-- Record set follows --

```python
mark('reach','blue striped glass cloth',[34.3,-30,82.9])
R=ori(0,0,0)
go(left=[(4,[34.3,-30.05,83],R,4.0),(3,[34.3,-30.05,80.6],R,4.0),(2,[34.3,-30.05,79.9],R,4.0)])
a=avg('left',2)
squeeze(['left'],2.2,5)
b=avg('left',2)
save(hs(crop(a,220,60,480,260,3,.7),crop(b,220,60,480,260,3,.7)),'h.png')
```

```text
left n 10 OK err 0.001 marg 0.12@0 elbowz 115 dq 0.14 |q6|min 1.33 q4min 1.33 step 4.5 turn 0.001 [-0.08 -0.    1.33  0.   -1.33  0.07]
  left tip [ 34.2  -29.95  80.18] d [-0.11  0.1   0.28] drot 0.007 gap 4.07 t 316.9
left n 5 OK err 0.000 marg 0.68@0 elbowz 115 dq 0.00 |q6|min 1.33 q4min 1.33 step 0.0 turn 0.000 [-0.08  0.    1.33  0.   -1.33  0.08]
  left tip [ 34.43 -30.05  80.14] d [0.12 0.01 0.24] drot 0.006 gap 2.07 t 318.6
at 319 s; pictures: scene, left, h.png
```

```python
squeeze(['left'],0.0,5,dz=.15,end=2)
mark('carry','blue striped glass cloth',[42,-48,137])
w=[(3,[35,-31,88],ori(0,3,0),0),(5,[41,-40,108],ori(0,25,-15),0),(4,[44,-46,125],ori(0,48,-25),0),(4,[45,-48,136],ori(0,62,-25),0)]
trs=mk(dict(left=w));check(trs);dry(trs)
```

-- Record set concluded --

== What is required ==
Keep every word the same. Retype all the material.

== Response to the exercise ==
```python
mark('reach','blue striped glass cloth',[34.3,-30,82.9])
R=ori(0,0,0)
go(left=[(4,[34.3,-30.05,83],R,4.0),(3,[34.3,-30.05,80.6],R,4.0),(2,[34.3,-30.05,79.9],R,4.0)])
a=avg('left',2)
squeeze(['left'],2.2,5)
b=avg('left',2)
save(hs(crop(a,220,60,480,260,3,.7),crop(b,220,60,480,260,3,.7)),'h.png')
```

```text
left n 10 OK err 0.001 marg 0.12@0 elbowz 115 dq 0.14 |q6|min 1.33 q4min 1.33 step 4.5 turn 0.001 [-0.08 -0.    1.33  0.   -1.33  0.07]
  left tip [ 34.2  -29.95  80.18] d [-0.11  0.1   0.28] drot 0.007 gap 4.07 t 316.9
left n 5 OK err 0.000 marg 0.68@0 elbowz 115 dq 0.00 |q6|min 1.33 q4min 1.33 step 0.0 turn 0.000 [-0.08  0.    1.33  0.   -1.33  0.08]
  left tip [ 34.43 -30.05  80.14] d [0.12 0.01 0.24] drot 0.006 gap 2.07 t 318.6
at 319 s; pictures: scene, left, h.png
```

```python
squeeze(['left'],0.0,5,dz=.15,end=2)
mark('carry','blue striped glass cloth',[42,-48,137])
w=[(3,[35,-31,88],ori(0,3,0),0),(5,[41,-40,108],ori(0,25,-15),0),(4,[44,-46,125],ori(0,48,-25),0),(4,[45,-48,136],ori(0,62,-25),0)]
trs=mk(dict(left=w));check(trs);dry(trs)
```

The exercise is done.